THE CANVAS OF A Visit from the Goon Squad is so intricate that you will be tempted to diagram it as you read, to keep track of the myriad connections between its 13 main characters. Sasha works for Bennie who was mentored by Lou who used to fuck Jocelyn who was best friends with Rhea... and so on. Each chapter is devoted to a single character; as their lives intersect, author Jennifer Egan unobtrusively generates an elaborate social map, a novelization of the Facebook-networked landscape in which we all live. The 13 characters' storylines aren't discrete and compartmentalized because our lives aren't discrete and compartmentalized, not anymore.

Goon Squad covers a lot of ground, from the late-'70s Bay Area punk scene to an imagined future in which musical trends are determined by handset-wearing infants. The music industry provides the book its skeleton, with changes in music's consumption and dissemination mirroring how culture itself is changing.
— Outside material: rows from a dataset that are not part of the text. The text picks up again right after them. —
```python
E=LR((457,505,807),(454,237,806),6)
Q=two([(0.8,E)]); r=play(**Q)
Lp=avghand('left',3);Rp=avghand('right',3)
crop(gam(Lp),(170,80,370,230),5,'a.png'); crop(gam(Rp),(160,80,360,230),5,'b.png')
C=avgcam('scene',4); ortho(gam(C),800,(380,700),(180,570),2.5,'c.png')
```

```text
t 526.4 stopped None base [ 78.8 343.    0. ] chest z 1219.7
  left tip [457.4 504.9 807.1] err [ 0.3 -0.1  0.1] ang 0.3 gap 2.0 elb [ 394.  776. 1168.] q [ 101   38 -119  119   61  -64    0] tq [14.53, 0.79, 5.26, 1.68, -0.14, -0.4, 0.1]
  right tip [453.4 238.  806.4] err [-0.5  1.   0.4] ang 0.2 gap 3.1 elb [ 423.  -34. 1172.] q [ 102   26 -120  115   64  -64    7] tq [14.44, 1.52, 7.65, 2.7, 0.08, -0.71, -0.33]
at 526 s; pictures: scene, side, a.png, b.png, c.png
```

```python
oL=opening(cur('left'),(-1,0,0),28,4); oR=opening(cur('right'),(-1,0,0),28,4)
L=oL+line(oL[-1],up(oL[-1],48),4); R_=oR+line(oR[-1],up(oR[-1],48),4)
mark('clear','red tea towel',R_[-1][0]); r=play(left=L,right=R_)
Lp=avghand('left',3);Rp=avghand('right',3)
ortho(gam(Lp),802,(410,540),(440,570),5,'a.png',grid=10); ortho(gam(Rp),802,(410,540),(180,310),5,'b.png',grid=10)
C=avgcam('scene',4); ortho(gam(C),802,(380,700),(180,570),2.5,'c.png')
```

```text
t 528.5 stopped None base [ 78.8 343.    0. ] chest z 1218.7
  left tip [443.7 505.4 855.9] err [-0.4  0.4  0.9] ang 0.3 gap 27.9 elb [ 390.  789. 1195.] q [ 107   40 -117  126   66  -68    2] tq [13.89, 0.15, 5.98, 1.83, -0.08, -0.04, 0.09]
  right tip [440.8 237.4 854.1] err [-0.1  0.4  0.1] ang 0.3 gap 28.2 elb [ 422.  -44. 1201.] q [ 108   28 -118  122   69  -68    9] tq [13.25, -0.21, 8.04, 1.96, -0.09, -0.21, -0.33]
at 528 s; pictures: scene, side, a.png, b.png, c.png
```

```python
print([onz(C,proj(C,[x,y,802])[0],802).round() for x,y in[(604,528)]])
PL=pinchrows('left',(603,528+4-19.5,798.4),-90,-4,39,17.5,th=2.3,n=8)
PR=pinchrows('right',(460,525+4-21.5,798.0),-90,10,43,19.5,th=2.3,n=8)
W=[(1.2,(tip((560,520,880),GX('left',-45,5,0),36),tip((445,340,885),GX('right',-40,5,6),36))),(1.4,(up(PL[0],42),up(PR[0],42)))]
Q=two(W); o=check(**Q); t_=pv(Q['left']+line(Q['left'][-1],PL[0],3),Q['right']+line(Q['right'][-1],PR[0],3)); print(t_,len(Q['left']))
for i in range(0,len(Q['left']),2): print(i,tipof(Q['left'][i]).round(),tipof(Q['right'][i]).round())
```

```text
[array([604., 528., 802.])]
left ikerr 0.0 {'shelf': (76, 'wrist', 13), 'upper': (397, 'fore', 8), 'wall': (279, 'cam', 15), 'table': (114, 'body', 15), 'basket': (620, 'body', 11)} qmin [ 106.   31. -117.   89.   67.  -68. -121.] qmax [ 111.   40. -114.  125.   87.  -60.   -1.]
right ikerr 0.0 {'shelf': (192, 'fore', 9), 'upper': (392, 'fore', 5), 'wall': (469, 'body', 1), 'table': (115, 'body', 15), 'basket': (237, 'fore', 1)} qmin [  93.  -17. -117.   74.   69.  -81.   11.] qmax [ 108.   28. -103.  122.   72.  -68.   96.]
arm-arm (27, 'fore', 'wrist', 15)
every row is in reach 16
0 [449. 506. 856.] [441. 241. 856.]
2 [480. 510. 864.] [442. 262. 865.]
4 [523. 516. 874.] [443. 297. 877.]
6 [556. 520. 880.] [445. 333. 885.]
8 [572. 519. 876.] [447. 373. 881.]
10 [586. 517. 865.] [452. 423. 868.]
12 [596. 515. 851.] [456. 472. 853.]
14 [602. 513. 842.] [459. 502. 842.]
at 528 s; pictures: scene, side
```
In true post-modern fashion, even as Egan casts a sardonic eye on the direction technology is leading us, she appropriates tech-based conventions—one chapter is told entirely in PowerPoint slides, while another relies on text messages for much of its dialogue.

Egan knows how to entertain a reader without pandering—A Visit from the Goon Squad is that rare combo of highly readable and uncompromisingly smart, as it ambitiously maps the strange new world we live in.